I’ve a had a huge case of the lead single effect with "Opale", a track that I didn’t think much of when its video was released, but now can’t get enough of. The lead hook, the atmospheric aaahs and oohs that the album opens with in “Wings” may be insanely simple, but somehow Neige creates a beautifully uplifting atmosphere with such a simple motif, which is more or less the essence of Alcest’s music. The same thing happens in “Voix Sereines”, another of my favourite tracks, with that simple little motif that even a child could think of, but Neige uses his voice and his pedalboard to bring it to utter glory. But I have to comment on the lead riff of “Opale”, which I’m still not convinced on. It just feels slightly off. I really like the notes and the progression, but the rhythm is weird and off-putting, somehow sounding like it’s in an odd signature when it’s really in straight 4/4. I thought that it would grow on me and I would get used to it, but it still bugs me 10 listens later.

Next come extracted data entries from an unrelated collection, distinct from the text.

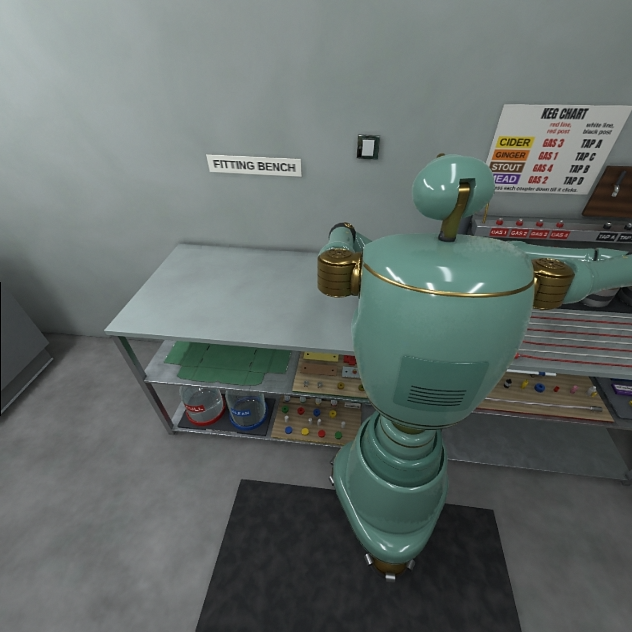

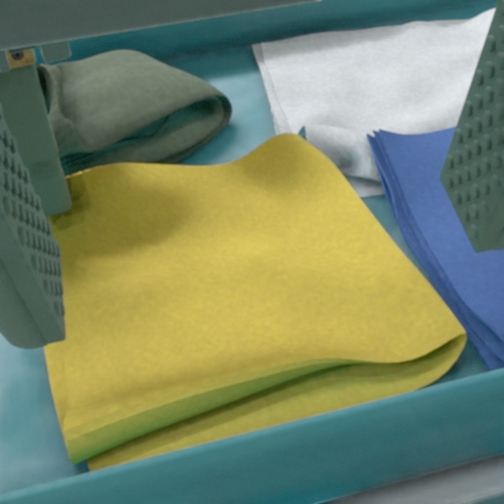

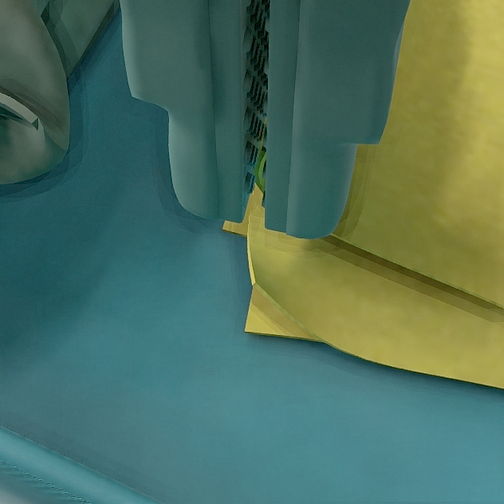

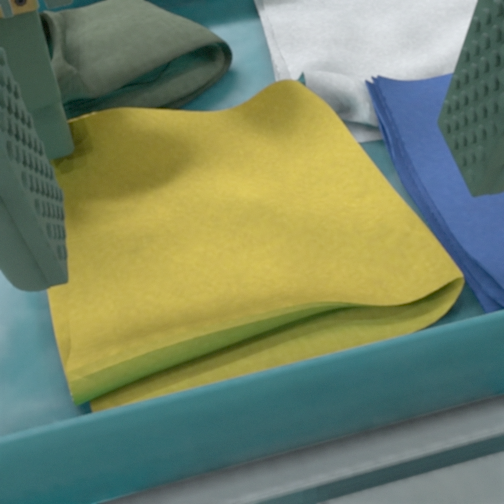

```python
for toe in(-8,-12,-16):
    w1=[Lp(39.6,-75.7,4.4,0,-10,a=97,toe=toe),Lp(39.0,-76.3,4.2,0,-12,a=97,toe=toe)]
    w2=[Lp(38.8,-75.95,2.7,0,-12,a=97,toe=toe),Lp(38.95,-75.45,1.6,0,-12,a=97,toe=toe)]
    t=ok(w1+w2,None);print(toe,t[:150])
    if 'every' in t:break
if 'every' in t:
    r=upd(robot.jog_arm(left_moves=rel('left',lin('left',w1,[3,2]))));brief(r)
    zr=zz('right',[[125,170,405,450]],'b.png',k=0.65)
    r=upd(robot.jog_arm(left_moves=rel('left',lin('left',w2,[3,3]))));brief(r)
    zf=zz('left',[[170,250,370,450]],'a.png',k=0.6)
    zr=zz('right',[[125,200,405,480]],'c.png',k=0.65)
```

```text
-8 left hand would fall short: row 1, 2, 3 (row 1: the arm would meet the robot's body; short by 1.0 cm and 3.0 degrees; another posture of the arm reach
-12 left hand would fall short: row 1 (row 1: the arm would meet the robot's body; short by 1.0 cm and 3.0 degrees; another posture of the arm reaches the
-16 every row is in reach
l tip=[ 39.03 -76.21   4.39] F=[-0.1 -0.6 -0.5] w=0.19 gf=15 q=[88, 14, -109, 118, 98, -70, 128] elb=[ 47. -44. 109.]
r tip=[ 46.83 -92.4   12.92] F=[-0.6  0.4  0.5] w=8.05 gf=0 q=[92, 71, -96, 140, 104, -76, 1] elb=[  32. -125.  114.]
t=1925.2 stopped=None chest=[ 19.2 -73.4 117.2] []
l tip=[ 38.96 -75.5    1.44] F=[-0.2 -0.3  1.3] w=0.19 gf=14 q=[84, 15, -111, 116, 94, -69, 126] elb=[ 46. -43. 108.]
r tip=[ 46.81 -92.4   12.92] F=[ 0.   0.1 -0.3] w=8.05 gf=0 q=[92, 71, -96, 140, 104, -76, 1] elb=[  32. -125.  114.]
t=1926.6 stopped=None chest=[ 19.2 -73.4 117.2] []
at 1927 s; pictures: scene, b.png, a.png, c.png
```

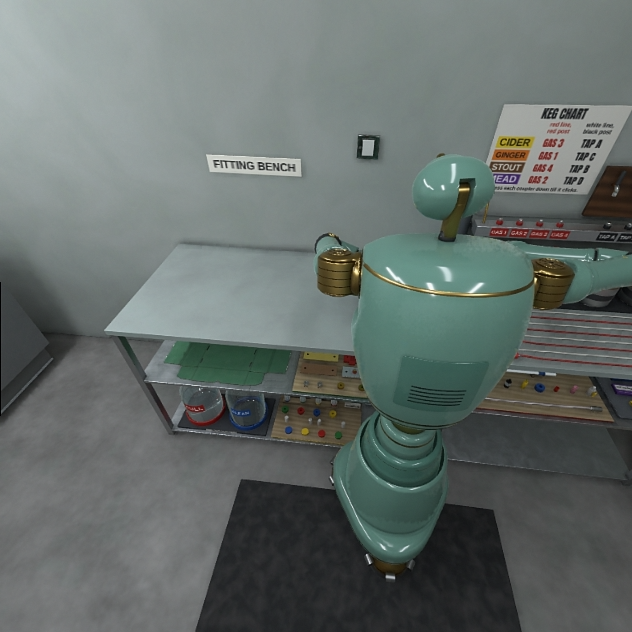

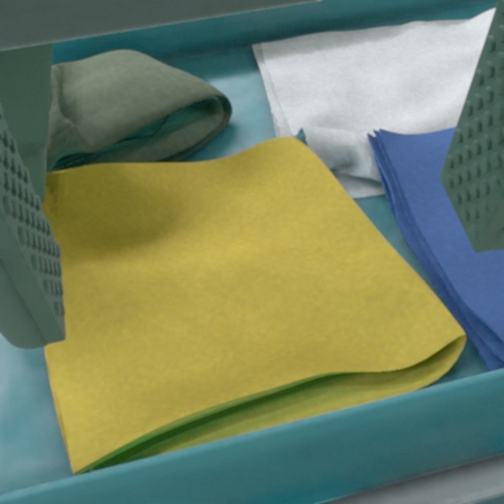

The other highlight track here is obviously going to be “Away”, Alcest’s first English song, featuring Slowdive singer Neil Halstead. On my first listen to Shelter, I have to admit that it got a bit boring, as pleasant and pretty as it was. The songs just mix into a haze of ambient vocals and delay and reverb and (new on this record) strings. But then Away comes, with Neil’s rather regular vocal delivery, speaking in English. Now, I have to admit my lack of education that, despite knowing about them for years, I have never actually listened to Slowdive (although I know exactly what I’m doing when this review is done), but the match of this simple voice with Alcest’s dreamy instrumentation is nearly perfect. Neige’s distant background vocals lift up the chorus to great heights, and with this song situated right around the point when you start to get bored of the same sound, it’s nearly perfect in reminding you that Alcest are still moving forward.

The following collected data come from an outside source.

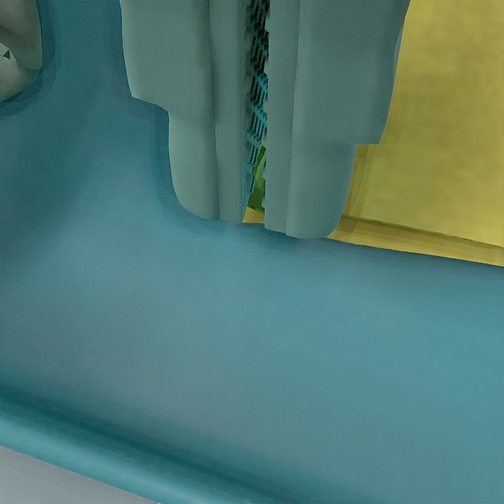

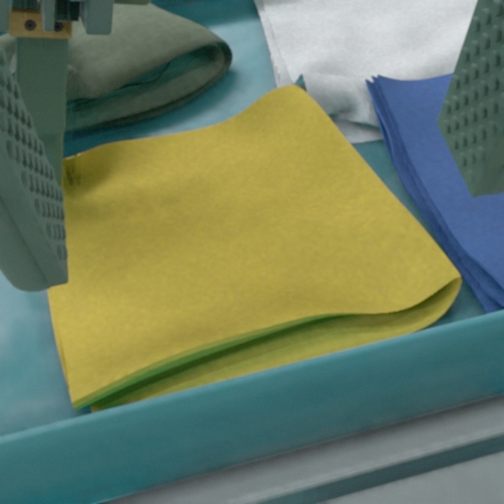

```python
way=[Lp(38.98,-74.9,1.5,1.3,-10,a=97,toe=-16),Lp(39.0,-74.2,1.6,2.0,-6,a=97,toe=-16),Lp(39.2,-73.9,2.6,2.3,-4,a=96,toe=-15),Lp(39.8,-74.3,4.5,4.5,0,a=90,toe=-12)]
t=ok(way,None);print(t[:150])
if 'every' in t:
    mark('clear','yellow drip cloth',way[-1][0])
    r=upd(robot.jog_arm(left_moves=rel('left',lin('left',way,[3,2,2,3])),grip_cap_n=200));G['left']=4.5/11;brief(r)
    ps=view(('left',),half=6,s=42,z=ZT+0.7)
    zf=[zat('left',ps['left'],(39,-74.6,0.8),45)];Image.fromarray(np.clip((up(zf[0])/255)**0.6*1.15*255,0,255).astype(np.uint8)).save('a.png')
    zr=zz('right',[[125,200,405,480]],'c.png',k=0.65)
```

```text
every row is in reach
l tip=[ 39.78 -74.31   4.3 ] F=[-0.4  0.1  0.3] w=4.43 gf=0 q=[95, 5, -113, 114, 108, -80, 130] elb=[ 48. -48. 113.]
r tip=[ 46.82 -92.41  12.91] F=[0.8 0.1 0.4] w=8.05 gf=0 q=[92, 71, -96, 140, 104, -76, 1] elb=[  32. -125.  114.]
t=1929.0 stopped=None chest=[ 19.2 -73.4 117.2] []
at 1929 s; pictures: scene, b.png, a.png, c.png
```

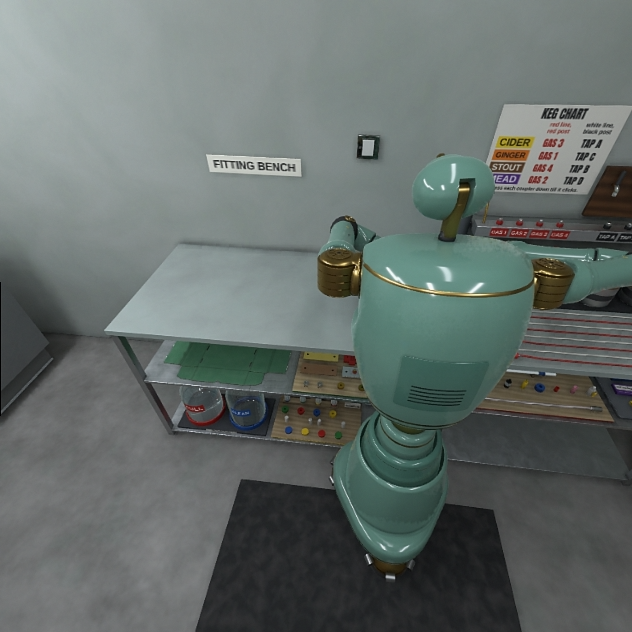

Although I enjoy this record, I feel in terms of the sheer number of great riffs and motifs throughout Écailles De Lune and Les Voyages, this is always going to pale in comparison. The mood of the music is new and fresh and wonderful for Alcest, but I think in terms of the quantity of riffs that I say are amazing, this isn’t their best. And I think, honestly, that’s the only reason that I believe this is the weakest Alcest album yet, simply because of the quantity of great ideas. I love it, but taking the perspective of others, I can see how many who are not Alcest fanboys may find this ‘boring’. I really hope Neige continues the happier mood onto further albums, but he really should develop some more great melodies to base the atmosphere on. Like the final track, 10-minute “Délivrance”. Ever since “Eccailes De Lune”, the idea of a 10-minute Alcest track has been in the minds of everyone, wanting another thundering epic. But Délivrance just sort of meanders, holding together its main theme in waves of ambience. It’s pleasant music, but the fact that the 9 minutes of “Eccailes De Lune Part I” had more riffs than half of this album really shows how drawn out these pieces are becoming.

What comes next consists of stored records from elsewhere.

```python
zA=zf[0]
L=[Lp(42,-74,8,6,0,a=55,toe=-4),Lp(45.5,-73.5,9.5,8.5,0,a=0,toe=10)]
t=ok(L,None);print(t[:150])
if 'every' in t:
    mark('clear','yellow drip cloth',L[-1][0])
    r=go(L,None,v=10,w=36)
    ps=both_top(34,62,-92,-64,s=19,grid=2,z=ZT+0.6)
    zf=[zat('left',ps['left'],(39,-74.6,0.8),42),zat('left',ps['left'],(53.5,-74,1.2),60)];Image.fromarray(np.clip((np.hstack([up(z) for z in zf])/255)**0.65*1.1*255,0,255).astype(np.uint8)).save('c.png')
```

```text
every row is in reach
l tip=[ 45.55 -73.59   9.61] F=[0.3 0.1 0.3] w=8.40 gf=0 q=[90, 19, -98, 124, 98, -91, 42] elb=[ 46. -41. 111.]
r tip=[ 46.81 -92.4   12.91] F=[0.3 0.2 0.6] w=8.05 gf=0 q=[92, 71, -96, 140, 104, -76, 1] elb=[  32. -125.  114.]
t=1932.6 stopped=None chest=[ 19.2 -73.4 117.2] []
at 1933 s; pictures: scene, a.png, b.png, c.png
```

Shelter may not be a perfect record. It lacks the sheer quantity of great riffs and melodies that the past Alcest albums had, but I’m definitely loving the happier side. Allegedly this is the first Alcest record where Neige has stopped writing about his ‘experience’ (what it exactly is is still unclear), when he was a child, representing a moving forward of Alcest’s music into something new. Even though I think that Les Voyages is their best record, I could definitely see where people were coming from when they said it was trying to recreate past glory, and Shelter is most certainly a big step forward. It does get a bit empty sometimes, and a few of the songs, for a significant amount of time, are just pleasant ambience, but Opale and Away are definitely amongst Alcest’s best tracks.